Hinzu kommen grundsätzliche Zweifel an der Strategie. So ist in die Verhandlungen zur Begrenzung ungesunder Nahrungsmittel auch der Zentralverband der deutschen Zuckerindustrie involviert. "Ich halte es nicht für sehr realistisch, dass dieser freiwillig auf eine Verringerung des Zuckerabsatzes in Deutschland hinarbeiten wird", sagt Philipsborn. Ohnehin seien die Ziele des Ernährungsministeriums nicht sehr ehrgeizig: "So soll zum Beispiel der Zuckergehalt von Erfrischungsgetränken bis 2025 um 15 Prozent reduziert werden. In Großbritannien führte hingegen die Ankündigung einer Süßgetränkesteuer dazu, dass Hersteller wie Coca-Cola den Zuckergehalt in ihren Softdrinks innerhalb kurzer Zeit um bis zu 50 Prozent reduzierten", sagt der Mediziner.

Stefan Lhachimi vom Leibniz-Institut für Präventionsforschung und Epidemiologie in Bremen forderte Ernährungsministerin Klöckner auf, "die vorhandene Evidenz endlich zur Kenntnis zu nehmen und entsprechend zu handeln". Dies bedeute, "nicht mehr lediglich auf Selbstverpflichtungen der Industrie zu pochen".

Nun ist nicht ausgeschlossen, dass auch Kritiker staatlicher Eingriffe Futter in der 400 Seiten starken Auswertung finden. Zu vielen Maßnahmen gibt es nur wenige aussagekräftigen Studien, zu Werbebeschränkungen gar keine. Die Qualität der Evidenz wird bestenfalls als "moderat" eingeschätzt, weil die Erkenntnisse überwiegend aus Beobachtungsstudien stammen. Der Goldstandard der Forschung aber setzt den Vergleich zwischen Probanden voraus, die nach dem Zufallsprinzip entweder eine Vorsorgemaßnahme erhalten oder nicht. Nur muss man berücksichtigen, dass sich diese Methode oft nur schwer für die Bewertung flächendeckender Präventionsmaßnahmen anwenden lässt.

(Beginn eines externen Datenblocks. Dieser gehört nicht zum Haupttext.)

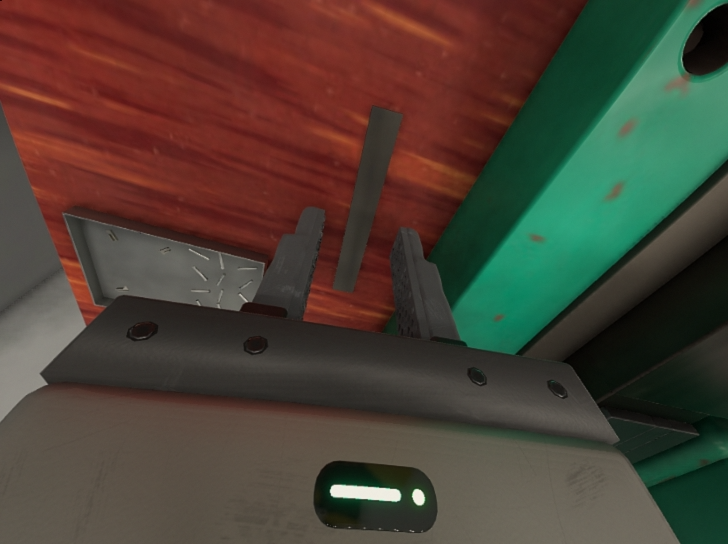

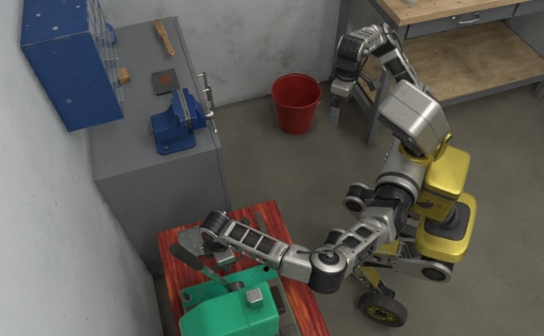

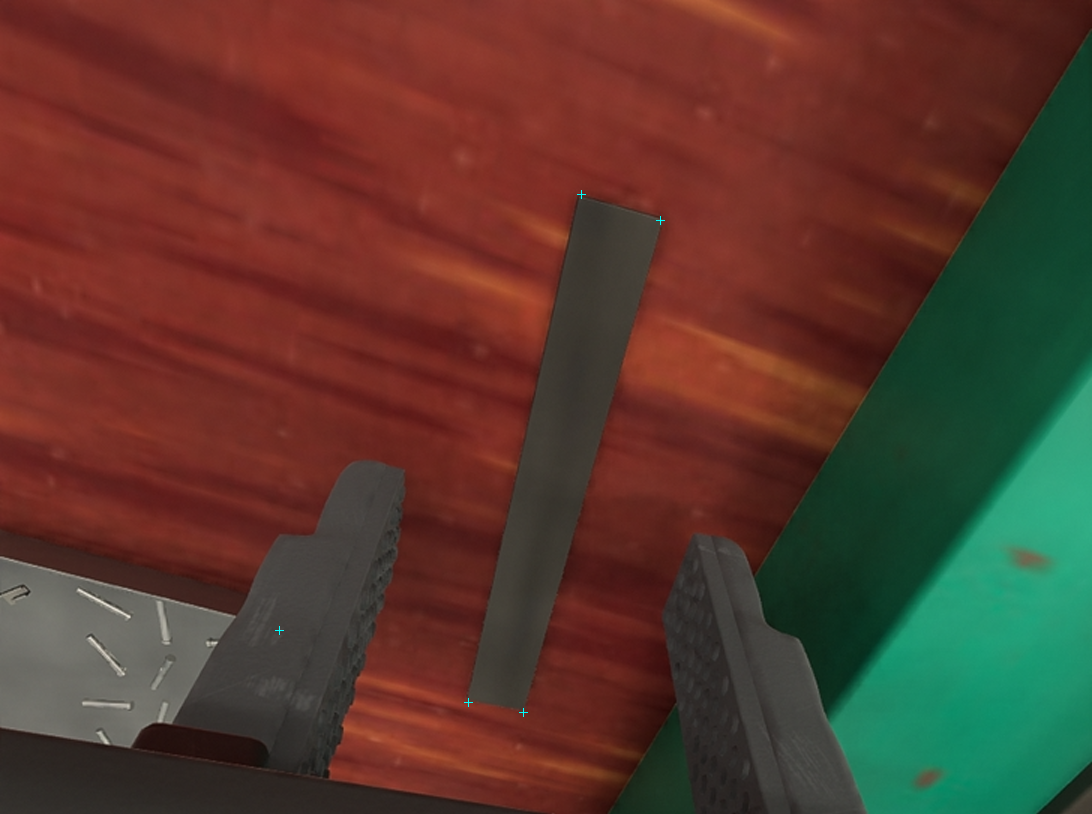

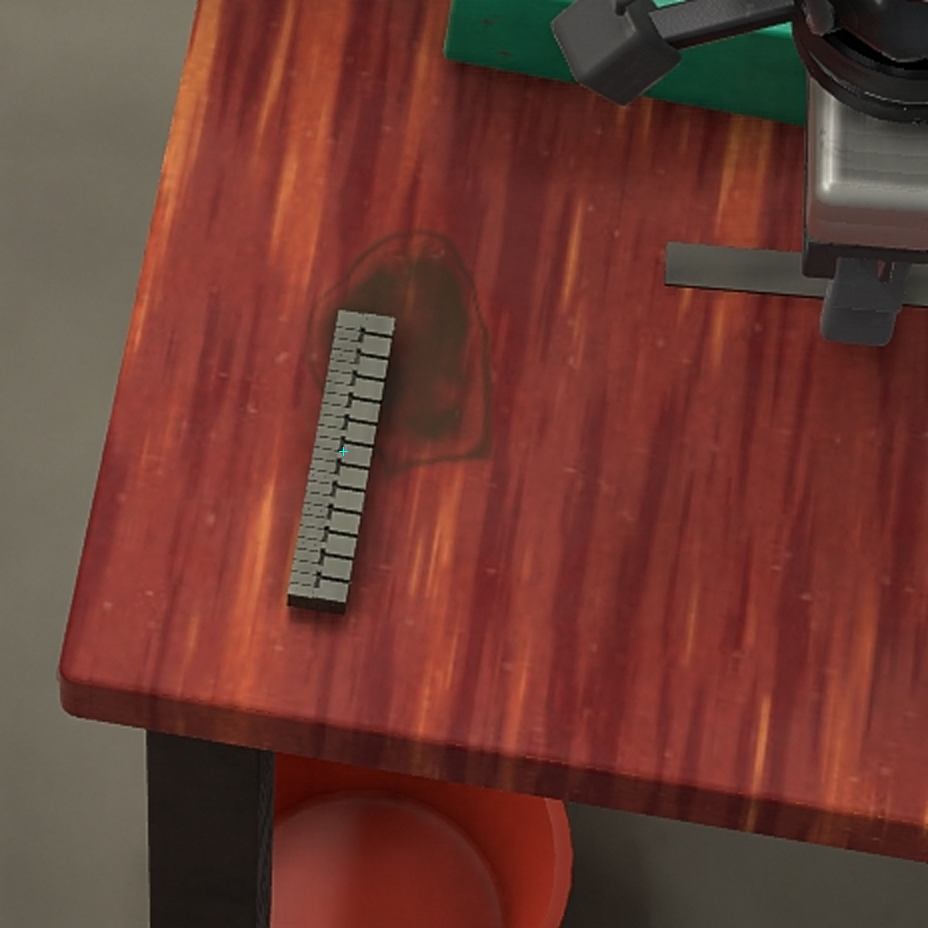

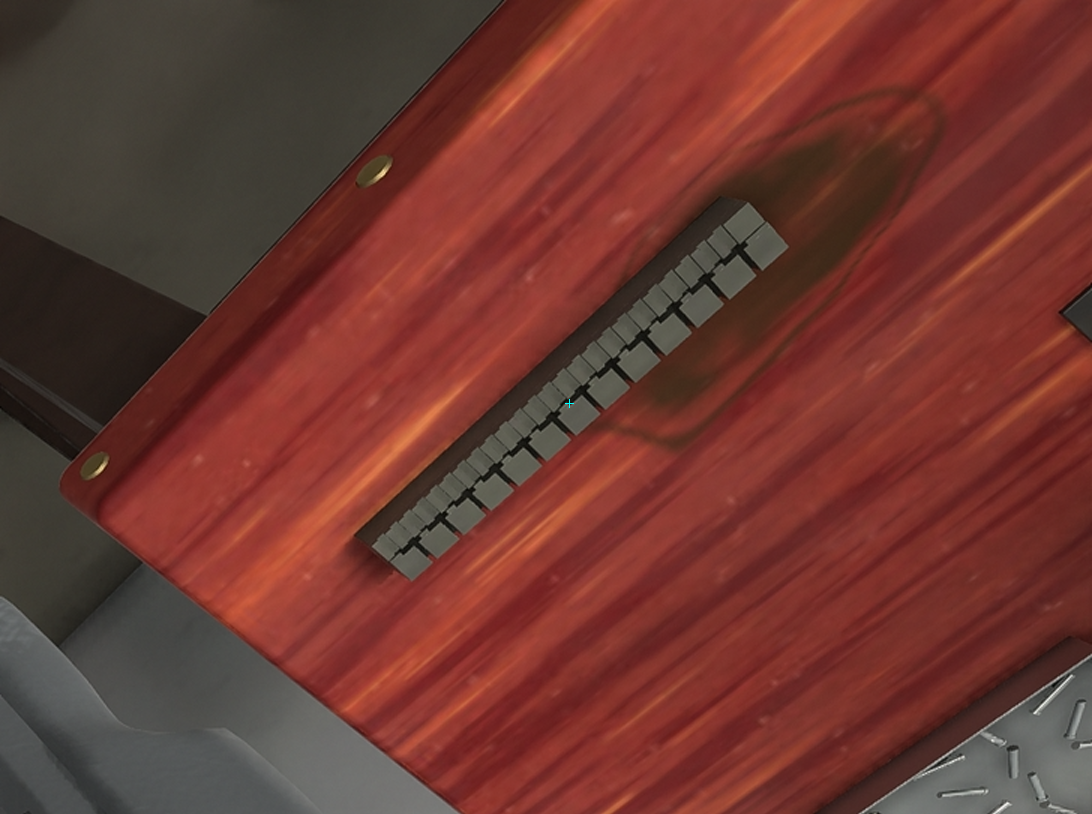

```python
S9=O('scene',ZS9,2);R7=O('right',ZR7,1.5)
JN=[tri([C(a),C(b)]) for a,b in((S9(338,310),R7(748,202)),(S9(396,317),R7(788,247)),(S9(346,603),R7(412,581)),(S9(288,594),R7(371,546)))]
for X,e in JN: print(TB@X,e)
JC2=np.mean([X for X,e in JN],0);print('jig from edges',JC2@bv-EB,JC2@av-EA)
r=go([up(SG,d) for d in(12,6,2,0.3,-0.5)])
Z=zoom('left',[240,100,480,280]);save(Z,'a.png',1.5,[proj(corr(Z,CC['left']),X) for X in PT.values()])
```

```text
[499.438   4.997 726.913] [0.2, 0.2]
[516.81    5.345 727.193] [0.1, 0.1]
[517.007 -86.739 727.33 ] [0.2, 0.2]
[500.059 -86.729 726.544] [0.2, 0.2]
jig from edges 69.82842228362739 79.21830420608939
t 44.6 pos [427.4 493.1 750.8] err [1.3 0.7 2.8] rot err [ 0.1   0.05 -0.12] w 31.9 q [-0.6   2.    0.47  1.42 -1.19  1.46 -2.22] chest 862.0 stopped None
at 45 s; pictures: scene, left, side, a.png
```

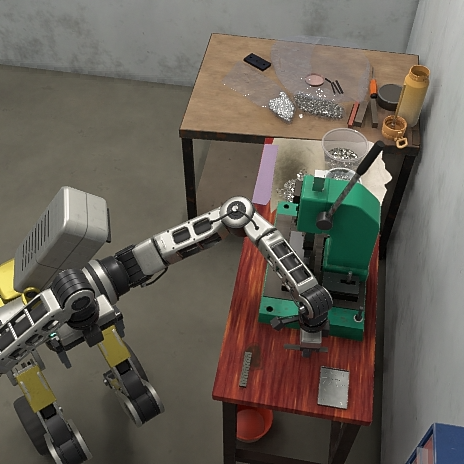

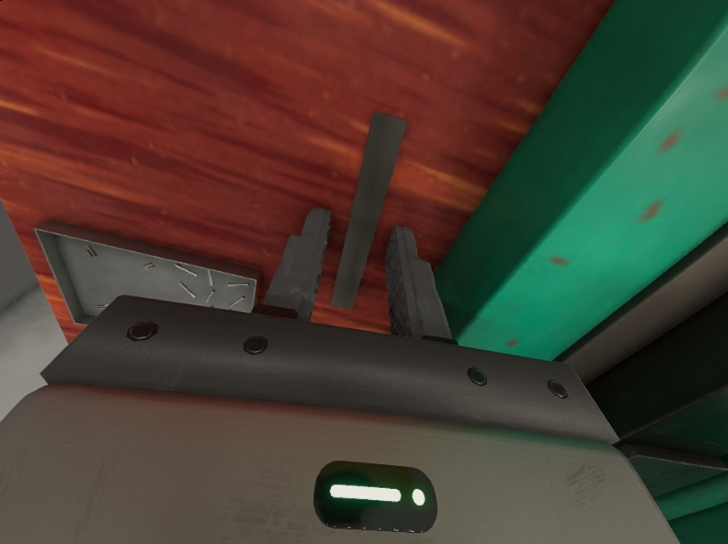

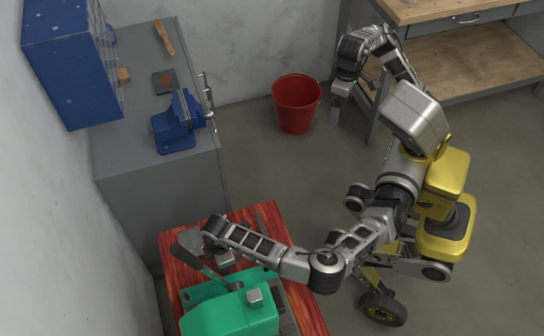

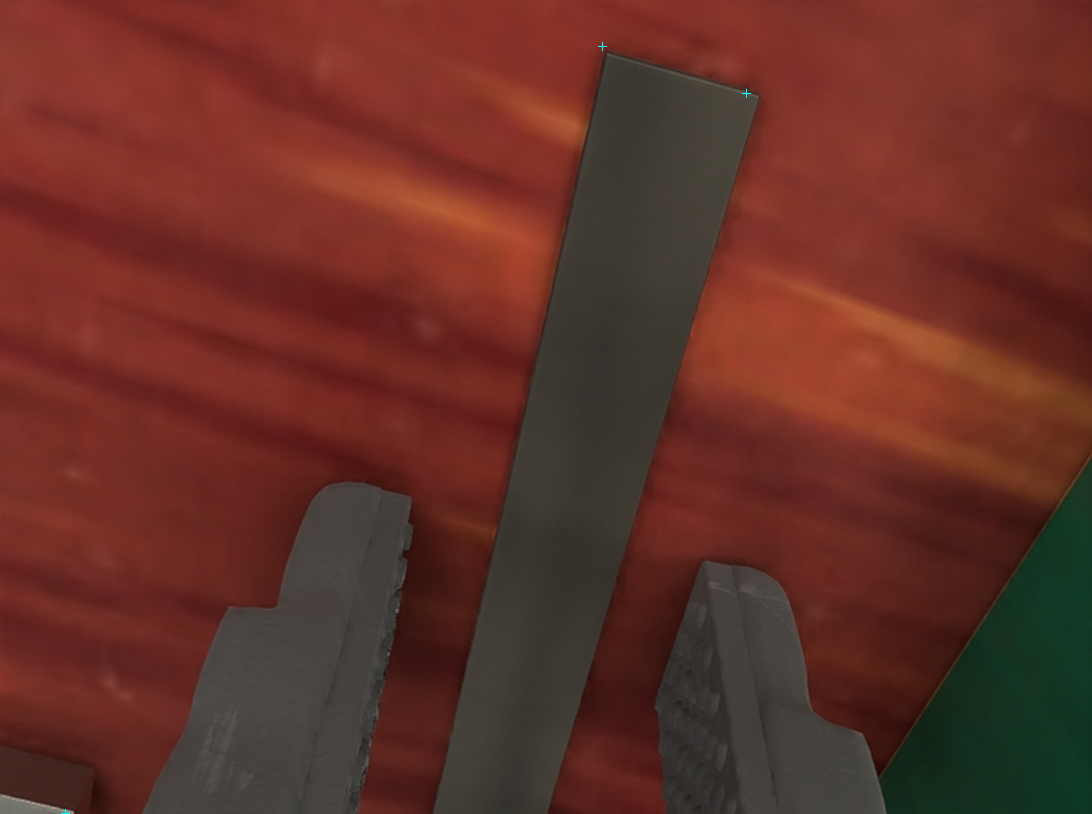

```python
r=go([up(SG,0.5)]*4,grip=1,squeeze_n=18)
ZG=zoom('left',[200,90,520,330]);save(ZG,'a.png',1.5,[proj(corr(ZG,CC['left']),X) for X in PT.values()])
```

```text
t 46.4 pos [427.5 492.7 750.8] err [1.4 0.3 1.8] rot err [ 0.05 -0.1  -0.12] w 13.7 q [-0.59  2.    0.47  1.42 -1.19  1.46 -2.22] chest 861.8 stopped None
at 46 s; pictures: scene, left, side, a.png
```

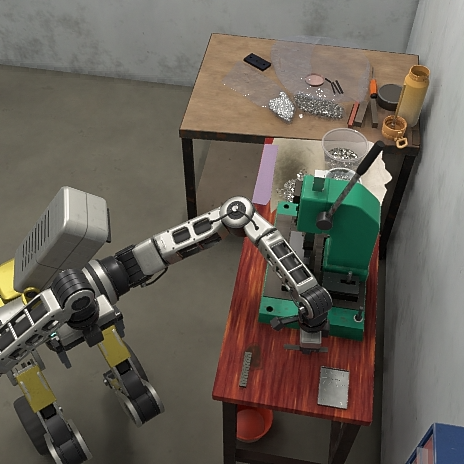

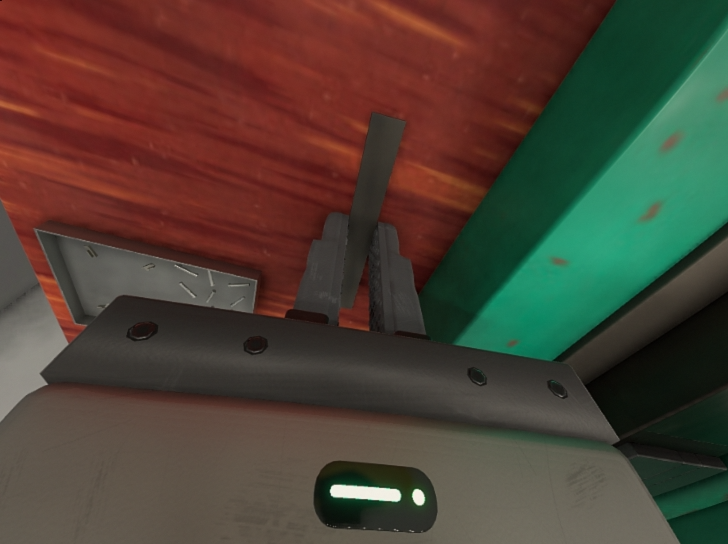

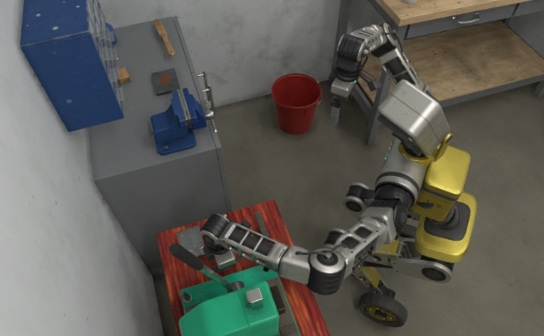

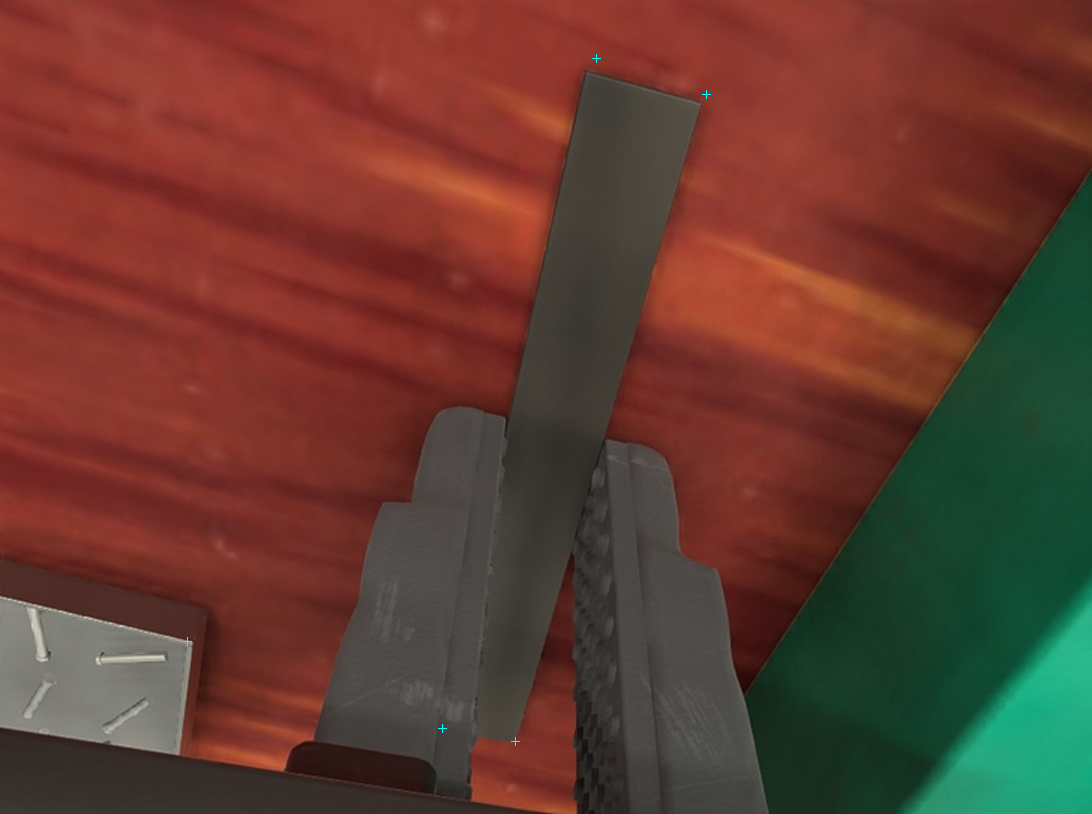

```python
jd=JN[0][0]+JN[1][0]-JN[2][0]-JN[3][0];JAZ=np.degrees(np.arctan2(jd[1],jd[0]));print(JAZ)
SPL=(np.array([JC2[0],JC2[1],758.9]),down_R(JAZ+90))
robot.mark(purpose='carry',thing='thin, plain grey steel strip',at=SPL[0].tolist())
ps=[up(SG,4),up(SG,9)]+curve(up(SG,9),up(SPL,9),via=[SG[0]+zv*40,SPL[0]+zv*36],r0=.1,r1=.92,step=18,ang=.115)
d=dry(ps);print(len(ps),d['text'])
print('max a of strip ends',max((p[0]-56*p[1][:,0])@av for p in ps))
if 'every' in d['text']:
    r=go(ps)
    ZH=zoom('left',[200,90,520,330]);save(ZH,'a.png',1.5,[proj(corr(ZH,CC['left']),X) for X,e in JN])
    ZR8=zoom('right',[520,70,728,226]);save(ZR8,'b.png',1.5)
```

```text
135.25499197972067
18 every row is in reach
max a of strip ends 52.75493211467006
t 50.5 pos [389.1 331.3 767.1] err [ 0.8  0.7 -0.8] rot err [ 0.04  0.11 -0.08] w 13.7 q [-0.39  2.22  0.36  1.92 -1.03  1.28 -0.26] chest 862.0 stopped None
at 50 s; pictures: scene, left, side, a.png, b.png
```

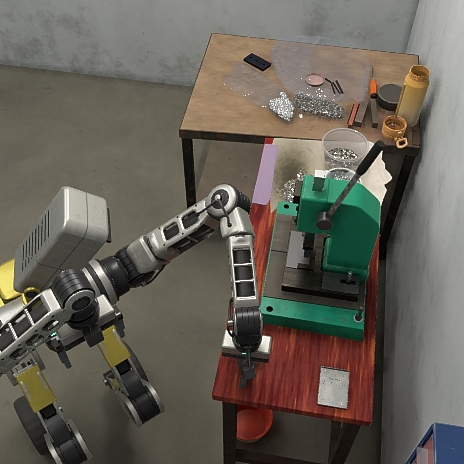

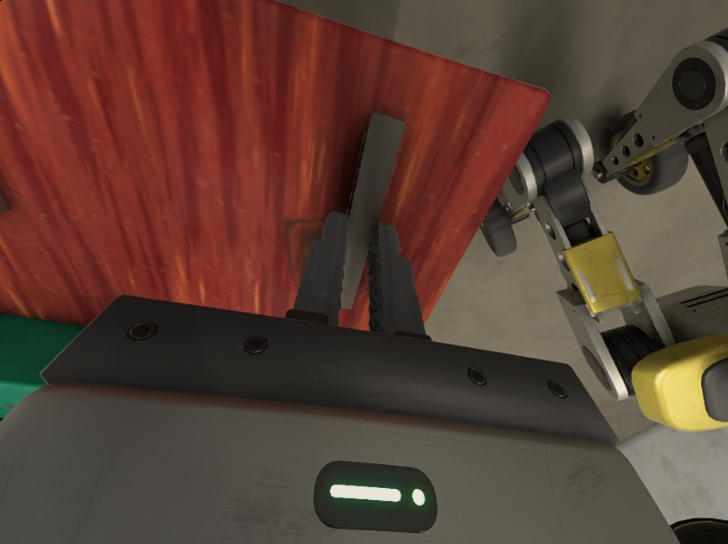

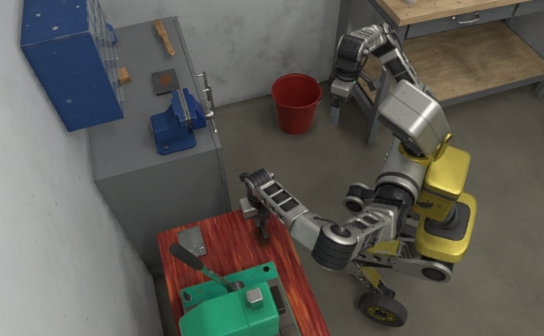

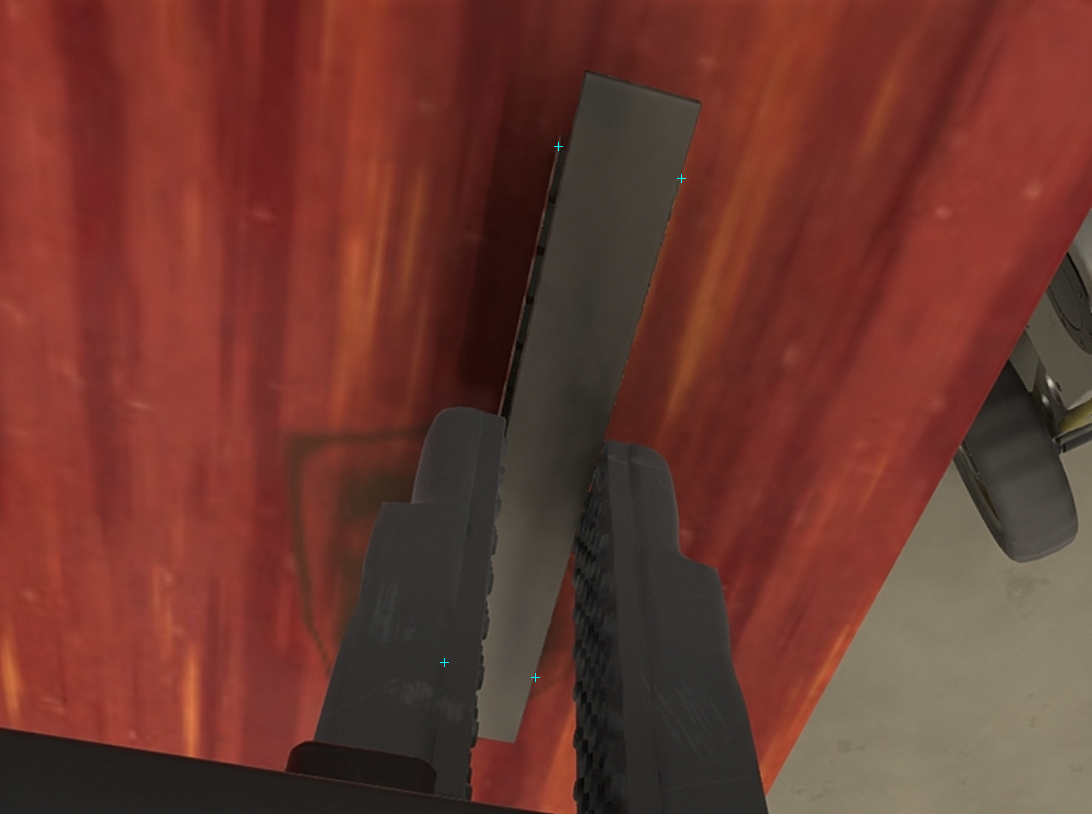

Ohnehin gehen Fachleute davon aus, dass es nicht die eine, durchschlagende Maßnahme gibt, sondern eine Kombination vieler Schritte nötig ist, um den beständigen Anstieg des Übergewichts zu stoppen. Ohne "umfassende und gezielte Anstrengungen" lasse sich der Trend nicht umkehren, sagt der Münchner Ernährungsmediziner und Mitautor Hans Hauner. Doch nach diesen Anstrengungen sieht es in Deutschland derzeit nicht aus.